A scarce, regulated Brazilian medical-education king building a physician “super-app” ecosystem—mispriced despite visible seat-maturation growth and fortress cash generation.
Overview
Afya is Brazil’s dominant medical education group and an emerging digital health ecosystem, differentiated from generalist education providers by a defensive, scarcity-driven niche with high regulatory barriers and inelastic demand. The core thesis is the power of undergraduate seat scale and maturation: with ~3,753 approved medical seats (Q3’25), Afya has a built-in multi-year growth runway as cohorts stack over a six-year cycle, largely insulated from near-term macro volatility and supporting margin expansion due to low incremental costs versus high tuition (>R$9,000/month) that typically rises above inflation.

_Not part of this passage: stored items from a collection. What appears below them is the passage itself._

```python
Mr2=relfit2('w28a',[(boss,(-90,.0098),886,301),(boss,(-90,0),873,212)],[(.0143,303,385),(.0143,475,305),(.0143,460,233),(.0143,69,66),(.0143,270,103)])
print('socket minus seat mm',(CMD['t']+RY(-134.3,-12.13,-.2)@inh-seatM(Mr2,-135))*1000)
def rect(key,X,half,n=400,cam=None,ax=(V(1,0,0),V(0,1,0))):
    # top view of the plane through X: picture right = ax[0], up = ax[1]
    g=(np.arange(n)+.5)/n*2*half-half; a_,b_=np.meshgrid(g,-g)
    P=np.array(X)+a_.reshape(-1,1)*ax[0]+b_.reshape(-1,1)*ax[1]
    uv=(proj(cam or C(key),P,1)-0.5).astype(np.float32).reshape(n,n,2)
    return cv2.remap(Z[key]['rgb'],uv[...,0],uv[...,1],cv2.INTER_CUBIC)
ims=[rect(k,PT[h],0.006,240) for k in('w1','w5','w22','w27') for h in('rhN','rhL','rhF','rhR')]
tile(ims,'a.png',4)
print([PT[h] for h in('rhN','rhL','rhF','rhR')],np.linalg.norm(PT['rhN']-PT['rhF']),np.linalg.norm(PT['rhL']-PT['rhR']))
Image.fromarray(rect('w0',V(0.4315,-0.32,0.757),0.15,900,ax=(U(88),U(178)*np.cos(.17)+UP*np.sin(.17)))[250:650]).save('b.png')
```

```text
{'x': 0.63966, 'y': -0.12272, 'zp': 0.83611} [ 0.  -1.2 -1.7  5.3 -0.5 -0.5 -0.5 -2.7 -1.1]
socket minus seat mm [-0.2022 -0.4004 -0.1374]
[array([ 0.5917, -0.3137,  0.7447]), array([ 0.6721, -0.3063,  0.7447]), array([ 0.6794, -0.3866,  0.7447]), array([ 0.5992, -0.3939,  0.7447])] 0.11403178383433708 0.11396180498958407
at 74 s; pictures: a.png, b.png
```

The company is also building a physician “super-app” approach—continuing education plus practice tools—aiming to monetize doctors through residency preparation and decades of clinical practice, with platforms reaching roughly one-third of Brazilian physicians. Financial execution in 2024–2025 has been strong: 9M25 net revenue ~R$2.78B (+13.4% YoY), Adjusted EBITDA ~R$1.29B (+18.5%) with margin ~46.4% (+200 bps), robust cash conversion (~101.5%), and deleveraging to ~0.8x net debt/EBITDA. Key risks are regulatory unpredictability (MEC authorization freezes/changes), high Brazilian rates and FX/inflation, and digital execution amid competition and churn. Overall, Afya appears like a high-quality compounder trading at discounted multiples versus fundamentals.